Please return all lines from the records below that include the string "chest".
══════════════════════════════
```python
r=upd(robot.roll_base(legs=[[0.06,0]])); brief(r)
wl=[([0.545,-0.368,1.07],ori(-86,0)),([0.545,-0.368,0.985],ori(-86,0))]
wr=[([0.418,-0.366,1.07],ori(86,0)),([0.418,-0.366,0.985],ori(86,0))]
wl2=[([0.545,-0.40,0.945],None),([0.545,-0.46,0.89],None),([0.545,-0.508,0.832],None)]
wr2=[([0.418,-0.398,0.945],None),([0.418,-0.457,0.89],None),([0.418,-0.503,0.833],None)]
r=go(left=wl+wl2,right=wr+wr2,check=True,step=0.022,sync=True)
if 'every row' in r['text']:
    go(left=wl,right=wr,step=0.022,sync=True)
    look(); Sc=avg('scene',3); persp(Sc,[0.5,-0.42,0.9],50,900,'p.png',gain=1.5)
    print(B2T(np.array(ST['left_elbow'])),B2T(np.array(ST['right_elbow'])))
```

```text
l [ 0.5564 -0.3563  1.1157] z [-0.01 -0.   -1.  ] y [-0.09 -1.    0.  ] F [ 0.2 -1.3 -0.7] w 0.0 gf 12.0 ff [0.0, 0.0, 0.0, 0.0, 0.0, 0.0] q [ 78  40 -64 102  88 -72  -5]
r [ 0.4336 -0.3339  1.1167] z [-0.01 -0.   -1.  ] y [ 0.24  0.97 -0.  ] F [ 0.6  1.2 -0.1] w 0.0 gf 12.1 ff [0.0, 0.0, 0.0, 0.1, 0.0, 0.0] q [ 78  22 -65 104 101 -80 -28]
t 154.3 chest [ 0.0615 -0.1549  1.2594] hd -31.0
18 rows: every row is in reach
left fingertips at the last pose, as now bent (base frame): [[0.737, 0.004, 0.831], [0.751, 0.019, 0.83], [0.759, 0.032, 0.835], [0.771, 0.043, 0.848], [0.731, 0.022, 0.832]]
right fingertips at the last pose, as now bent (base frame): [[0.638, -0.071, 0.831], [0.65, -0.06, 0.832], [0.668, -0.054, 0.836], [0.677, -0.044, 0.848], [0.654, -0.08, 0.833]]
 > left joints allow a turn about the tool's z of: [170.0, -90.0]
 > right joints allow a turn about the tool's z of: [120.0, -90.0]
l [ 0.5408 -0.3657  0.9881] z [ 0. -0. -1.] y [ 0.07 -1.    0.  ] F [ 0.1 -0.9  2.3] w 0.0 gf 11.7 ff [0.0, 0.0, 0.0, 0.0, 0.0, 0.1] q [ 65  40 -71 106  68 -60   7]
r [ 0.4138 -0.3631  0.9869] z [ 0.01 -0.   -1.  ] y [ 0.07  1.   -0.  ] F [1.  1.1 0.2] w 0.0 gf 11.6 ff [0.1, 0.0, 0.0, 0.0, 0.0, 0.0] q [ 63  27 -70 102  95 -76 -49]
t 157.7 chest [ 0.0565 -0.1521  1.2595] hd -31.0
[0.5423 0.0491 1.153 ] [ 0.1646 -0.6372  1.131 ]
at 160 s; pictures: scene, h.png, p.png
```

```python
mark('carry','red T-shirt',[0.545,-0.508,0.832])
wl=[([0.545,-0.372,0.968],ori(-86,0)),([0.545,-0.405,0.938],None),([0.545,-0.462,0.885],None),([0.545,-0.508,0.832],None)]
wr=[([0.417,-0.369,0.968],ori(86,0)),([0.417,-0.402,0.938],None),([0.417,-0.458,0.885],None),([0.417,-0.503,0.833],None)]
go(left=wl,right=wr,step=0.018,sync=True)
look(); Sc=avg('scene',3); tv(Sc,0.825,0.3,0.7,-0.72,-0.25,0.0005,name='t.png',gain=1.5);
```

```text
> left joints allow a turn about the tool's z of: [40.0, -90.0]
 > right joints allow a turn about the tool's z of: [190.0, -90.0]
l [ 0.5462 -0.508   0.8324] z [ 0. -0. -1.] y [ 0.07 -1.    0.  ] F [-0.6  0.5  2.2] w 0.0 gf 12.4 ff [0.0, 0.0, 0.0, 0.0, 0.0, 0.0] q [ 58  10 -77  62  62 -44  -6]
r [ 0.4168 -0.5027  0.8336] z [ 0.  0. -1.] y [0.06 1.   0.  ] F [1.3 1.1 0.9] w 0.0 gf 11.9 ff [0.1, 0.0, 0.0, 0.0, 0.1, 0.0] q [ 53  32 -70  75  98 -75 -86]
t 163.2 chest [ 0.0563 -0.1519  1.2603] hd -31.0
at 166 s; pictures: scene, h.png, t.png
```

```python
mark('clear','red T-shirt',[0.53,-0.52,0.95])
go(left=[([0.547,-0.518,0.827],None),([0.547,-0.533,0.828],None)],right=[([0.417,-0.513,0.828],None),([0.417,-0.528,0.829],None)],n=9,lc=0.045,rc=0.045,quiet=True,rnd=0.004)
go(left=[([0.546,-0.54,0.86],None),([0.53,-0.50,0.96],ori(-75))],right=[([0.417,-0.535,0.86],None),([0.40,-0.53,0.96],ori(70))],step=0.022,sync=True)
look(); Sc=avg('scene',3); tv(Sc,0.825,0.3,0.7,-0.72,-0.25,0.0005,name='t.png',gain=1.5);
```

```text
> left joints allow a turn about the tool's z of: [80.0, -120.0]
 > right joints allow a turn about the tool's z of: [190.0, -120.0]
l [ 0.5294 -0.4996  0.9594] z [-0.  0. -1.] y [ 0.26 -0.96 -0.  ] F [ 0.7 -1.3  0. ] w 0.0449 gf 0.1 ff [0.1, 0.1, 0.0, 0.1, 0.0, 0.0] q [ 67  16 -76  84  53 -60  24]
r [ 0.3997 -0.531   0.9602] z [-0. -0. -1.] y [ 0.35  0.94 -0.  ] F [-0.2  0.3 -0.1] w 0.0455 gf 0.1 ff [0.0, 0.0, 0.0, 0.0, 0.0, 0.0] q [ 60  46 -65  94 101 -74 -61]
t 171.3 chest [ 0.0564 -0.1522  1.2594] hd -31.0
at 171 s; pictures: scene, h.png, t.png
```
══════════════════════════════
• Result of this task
t 154.3 chest [ 0.0615 -0.1549  1.2594] hd -31.0
t 157.7 chest [ 0.0565 -0.1521  1.2595] hd -31.0
t 163.2 chest [ 0.0563 -0.1519  1.2603] hd -31.0
t 171.3 chest [ 0.0564 -0.1522  1.2594] hd -31.0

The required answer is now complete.